IPSCs were differentiated into kidney organoids over a 24 day period. Primitive streak formation was induced by treating cells with CHIR99021 8µM for 3 days. Medium was then changed to APEL medium supplemented with 200ng/ml FGF9 and Heparin 1µg/ml. On day 12, growth factors were removed and organoids were matured until day 24.

Organoids were then cultured in conditioned media from peripheral blood mononuclear cells (PBMCs) polarised towards a pro-inflammatory phenotype using lipopolysaccharide 200ng/ml and Interferon γ 20ng/ml and towards a pro-resolving phenotype using interleukin 4 20ng/ml and interleukin 13 20ng/ml. Organoids were subsequently fixed, stained and imaged using confocal microscopy for known markers of renal damage. Similarly, organoids were also treated with the nephrotoxic agent Aristolochic Acid (AA) and co cultured with PBMCs.

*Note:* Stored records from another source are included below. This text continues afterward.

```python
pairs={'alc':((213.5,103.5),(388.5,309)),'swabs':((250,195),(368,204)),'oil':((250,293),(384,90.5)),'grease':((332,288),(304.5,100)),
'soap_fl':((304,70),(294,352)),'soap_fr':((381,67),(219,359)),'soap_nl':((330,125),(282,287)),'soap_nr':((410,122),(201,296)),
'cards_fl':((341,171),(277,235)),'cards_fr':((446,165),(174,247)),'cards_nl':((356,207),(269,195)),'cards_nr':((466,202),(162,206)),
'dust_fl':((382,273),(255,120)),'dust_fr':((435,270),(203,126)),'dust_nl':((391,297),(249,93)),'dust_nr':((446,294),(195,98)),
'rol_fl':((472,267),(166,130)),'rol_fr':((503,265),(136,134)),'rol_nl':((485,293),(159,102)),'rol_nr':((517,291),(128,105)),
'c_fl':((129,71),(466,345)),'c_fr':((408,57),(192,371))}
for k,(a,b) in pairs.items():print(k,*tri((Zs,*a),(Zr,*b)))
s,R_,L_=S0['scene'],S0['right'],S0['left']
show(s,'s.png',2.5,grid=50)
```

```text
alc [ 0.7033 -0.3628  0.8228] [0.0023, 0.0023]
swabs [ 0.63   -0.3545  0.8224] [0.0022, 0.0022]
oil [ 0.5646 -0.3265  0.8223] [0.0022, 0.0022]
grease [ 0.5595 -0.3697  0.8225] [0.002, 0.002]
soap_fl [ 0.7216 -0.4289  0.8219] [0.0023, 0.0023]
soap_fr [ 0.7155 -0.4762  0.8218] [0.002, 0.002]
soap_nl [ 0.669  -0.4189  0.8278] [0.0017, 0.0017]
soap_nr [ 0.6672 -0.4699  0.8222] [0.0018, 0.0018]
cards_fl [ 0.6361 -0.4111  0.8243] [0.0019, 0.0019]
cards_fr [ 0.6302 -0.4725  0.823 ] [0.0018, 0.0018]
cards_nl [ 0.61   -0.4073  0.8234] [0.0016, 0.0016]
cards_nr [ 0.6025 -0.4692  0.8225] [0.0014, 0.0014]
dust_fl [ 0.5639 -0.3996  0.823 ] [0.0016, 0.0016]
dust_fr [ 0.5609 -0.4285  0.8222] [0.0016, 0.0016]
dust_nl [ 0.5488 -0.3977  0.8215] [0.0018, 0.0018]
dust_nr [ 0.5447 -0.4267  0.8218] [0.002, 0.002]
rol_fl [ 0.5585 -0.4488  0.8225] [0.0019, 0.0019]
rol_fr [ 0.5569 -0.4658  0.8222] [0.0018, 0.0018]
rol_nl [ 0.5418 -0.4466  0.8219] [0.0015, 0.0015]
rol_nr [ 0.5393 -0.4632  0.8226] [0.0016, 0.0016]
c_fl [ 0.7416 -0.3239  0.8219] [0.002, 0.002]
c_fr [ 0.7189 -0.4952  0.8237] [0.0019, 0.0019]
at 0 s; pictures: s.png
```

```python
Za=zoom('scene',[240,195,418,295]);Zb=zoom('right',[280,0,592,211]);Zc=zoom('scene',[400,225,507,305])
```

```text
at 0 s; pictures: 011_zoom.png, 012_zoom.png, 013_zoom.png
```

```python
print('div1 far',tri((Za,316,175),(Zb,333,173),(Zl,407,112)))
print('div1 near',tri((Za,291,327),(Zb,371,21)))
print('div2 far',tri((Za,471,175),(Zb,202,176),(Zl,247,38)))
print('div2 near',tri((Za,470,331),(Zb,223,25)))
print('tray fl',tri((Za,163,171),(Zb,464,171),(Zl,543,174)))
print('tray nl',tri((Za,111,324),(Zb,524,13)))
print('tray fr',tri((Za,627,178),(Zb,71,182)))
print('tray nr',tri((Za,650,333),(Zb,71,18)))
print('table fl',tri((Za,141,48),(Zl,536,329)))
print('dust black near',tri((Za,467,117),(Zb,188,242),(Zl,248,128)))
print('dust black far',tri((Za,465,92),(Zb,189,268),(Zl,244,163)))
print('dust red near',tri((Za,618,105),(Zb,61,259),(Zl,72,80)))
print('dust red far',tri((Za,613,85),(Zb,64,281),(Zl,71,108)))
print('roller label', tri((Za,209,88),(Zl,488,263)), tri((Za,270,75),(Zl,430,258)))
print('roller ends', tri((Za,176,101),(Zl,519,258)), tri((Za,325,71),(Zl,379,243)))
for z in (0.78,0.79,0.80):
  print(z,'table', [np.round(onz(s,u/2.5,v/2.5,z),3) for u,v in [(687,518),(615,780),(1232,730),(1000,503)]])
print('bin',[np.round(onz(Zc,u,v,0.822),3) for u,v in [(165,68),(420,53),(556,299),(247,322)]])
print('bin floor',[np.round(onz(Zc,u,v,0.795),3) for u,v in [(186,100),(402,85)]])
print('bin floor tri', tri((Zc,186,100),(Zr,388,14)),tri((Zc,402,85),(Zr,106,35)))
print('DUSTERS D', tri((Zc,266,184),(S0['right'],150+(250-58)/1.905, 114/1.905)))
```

Culturing of organoids in conditioned media for a 48 hour period lead to significant increases in the expression of αSmooth Muscle Actin, Fibronectin and KIM-1. Co culture of organoids exposed to AA for up to 24 hours with PBMCs resulted in significant damage to the organoid, accompanied by migration and infiltration of differentiated cells into these damaged organoids.


We propose that this novel model of macrophage induced renal damage can be used to investigate the role of inflammatory pathways which result in fibrosis and that by manipulating the plasticity of resident and infiltrating cells we may inhibit or reverse the progression of fibrosis in vivo.